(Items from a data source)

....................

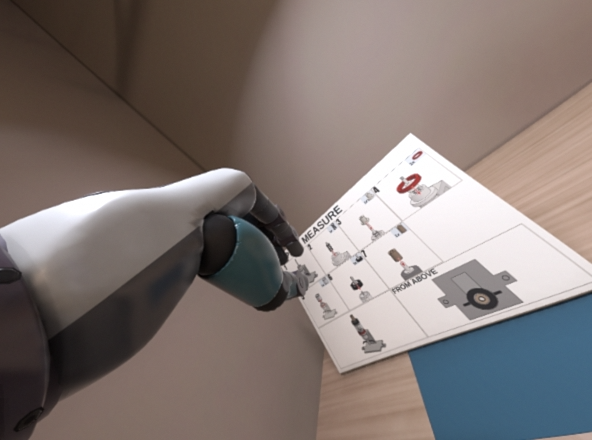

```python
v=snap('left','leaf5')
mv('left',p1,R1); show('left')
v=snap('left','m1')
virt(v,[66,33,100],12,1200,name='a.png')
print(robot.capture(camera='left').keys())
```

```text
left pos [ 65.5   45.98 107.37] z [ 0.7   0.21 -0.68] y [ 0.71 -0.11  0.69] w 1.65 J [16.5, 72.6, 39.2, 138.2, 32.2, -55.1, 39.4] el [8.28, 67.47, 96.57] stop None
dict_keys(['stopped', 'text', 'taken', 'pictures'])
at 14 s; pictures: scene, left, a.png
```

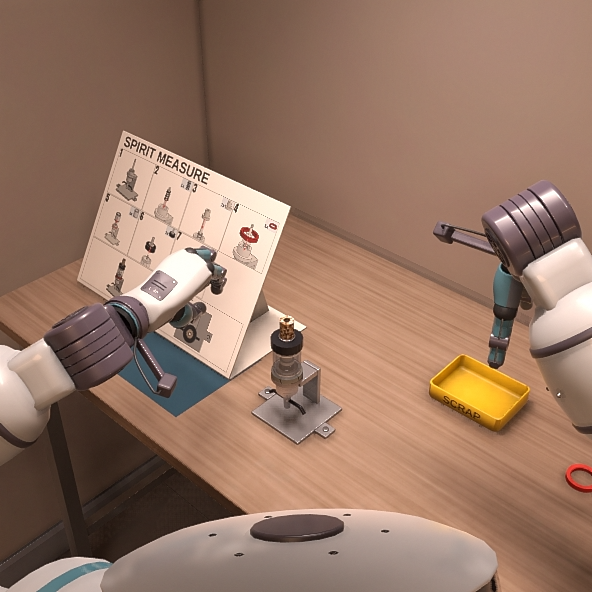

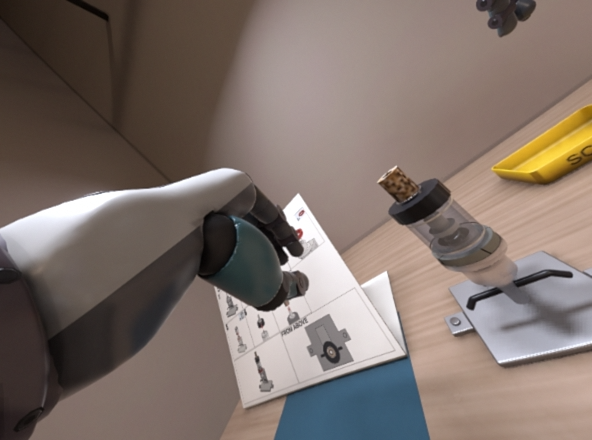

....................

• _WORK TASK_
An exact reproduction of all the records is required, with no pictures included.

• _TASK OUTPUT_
```python
v=snap('left','leaf5')
mv('left',p1,R1); show('left')
v=snap('left','m1')
virt(v,[66,33,100],12,1200,name='a.png')
print(robot.capture(camera='left').keys())
```

```text
left pos [ 65.5   45.98 107.37] z [ 0.7   0.21 -0.68] y [ 0.71 -0.11  0.69] w 1.65 J [16.5, 72.6, 39.2, 138.2, 32.2, -55.1, 39.4] el [8.28, 67.47, 96.57] stop None
dict_keys(['stopped', 'text', 'taken', 'pictures'])
at 14 s; pictures: scene, left, a.png
```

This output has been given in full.